Первое — оружие. Автоматы. Четыре штуки подобрал с земли, ещё два торчали из-под обломков, пришлось вытаскивать. Похожие на калаши, но другие. Магазины везде полные — не успели пострелять. Я нашарил в снегу ещё с десяток магазинов, рассовал по рюкзаку. Туда же — две гранаты, Ф-1. Пистолет у одного из пилотов, «Глок», кажется, снял с поясной кобуры, сунул за пазуху.
Разгрузки. Три снял с трупов, стряхивая снег и кровь. Ножи, подсумки, рации, аптечки, шприц-тюбики, бинты. Всё это летело в рюкзак, в карманы, за пазуху. Я работал быстро, методично, отключив эмоции. Потом нашёл документы.
Планшет, пристёгнутый к бедру командира экипажа. Кожаный, старый, с потёртостями. Я отстегнул его, открыл. Карты, какие-то распечатки, координатные сетки, пометки от руки. Не время читать. Сунул сверху в рюкзак, поверх остального.
В снегу, чуть дальше от хвостовой балки, заметил какой-то мешок. Обгоревший с одной стороны, он лежал так, что содержимое вывалилось прямо на снег — яркие, неестественно живые пятна на серо-белой пелене.
Я подошёл ближе.
Пайки. Обычные армейские пайки. Не привычные мне, зелёные, а в светло-бежевой упаковке, прямоугольные брикеты, плотная плёнка, этикетки с маркировкой и сроками годности. Штук двадцать, не меньше, высыпались из прорехи в мешковине, и ещё столько же, наверное, осталось внутри.
У меня перехватило дыхание.
Еда. Настоящая еда. Не мёд, не глюкоза, не сладкая вода, а нормальная, человеческая еда — тушёнка, каши, сухари, концентраты. Калории. Белки, жиры, углеводы.
Я опустился на колени прямо в снег, принимаясь сгребать рассыпанные брикеты.
Первый — целый, даже не помятый. В рюкзак.
Второй — чуть подкопчённый по краю, но герметичность не нарушена. В рюкзак.
Хотел сунуть ещё, но места больше не было. Снег лип к упаковкам, но я только отряхивал и укладывал обратно в мешок, стараясь не придавить, не сломать.
Сам мешок — армейский, серый, с утяжкой — обгорел с одного бока, ткань спеклась, стала ломкой. Когда я потянул его на себя, край прорехи пополз дальше, и все что я засунул, вывалилось на снег. Я матерился сквозь зубы, подхватывая пайки, и уже осторожнее, почти нежно, приподнял мешок за уцелевший угол.
Не унесу, разваливается на глазах. Я оглянулся, ища что-то, во что можно переложить добычу. Свой рюкзак уже набит под завязку, но рядом, под обломком рулевого винта, валялась пустая сумка — объёмистая, с широким ремнём, почти не пострадавшая.

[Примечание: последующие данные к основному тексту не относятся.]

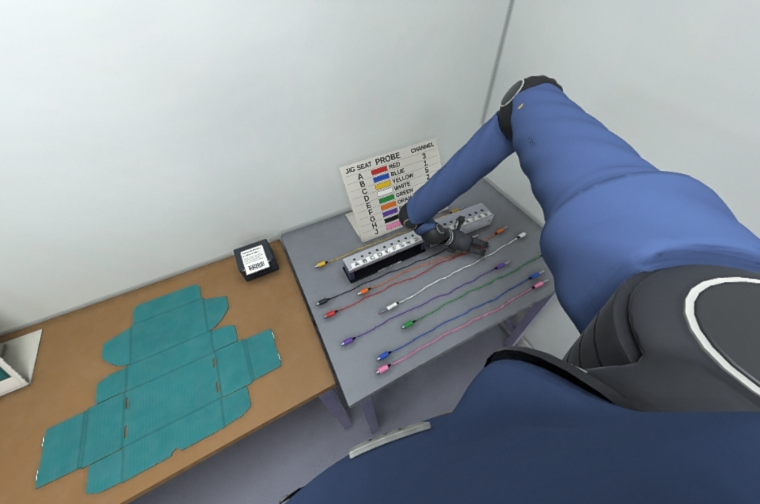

Я подхватил её, смахнул снег и начал перегрузку. Пайки переезжали из дырявого мешка в сумку аккуратно, как снаряды. Сначала те, что рассыпались, потом те, что внутри. Я не считал — некогда, просто укладывал плотно, один к одному, закрыл клапан, затянул стропы.
Мешок, пустой и бесполезный, отбросил в сторону.
Сумка потянула килограммов на пятнадцать, не меньше. Я перекинул ремень через плечо, примерился — груз мешал, сковывал движения, но тащить можно. Главное — унести.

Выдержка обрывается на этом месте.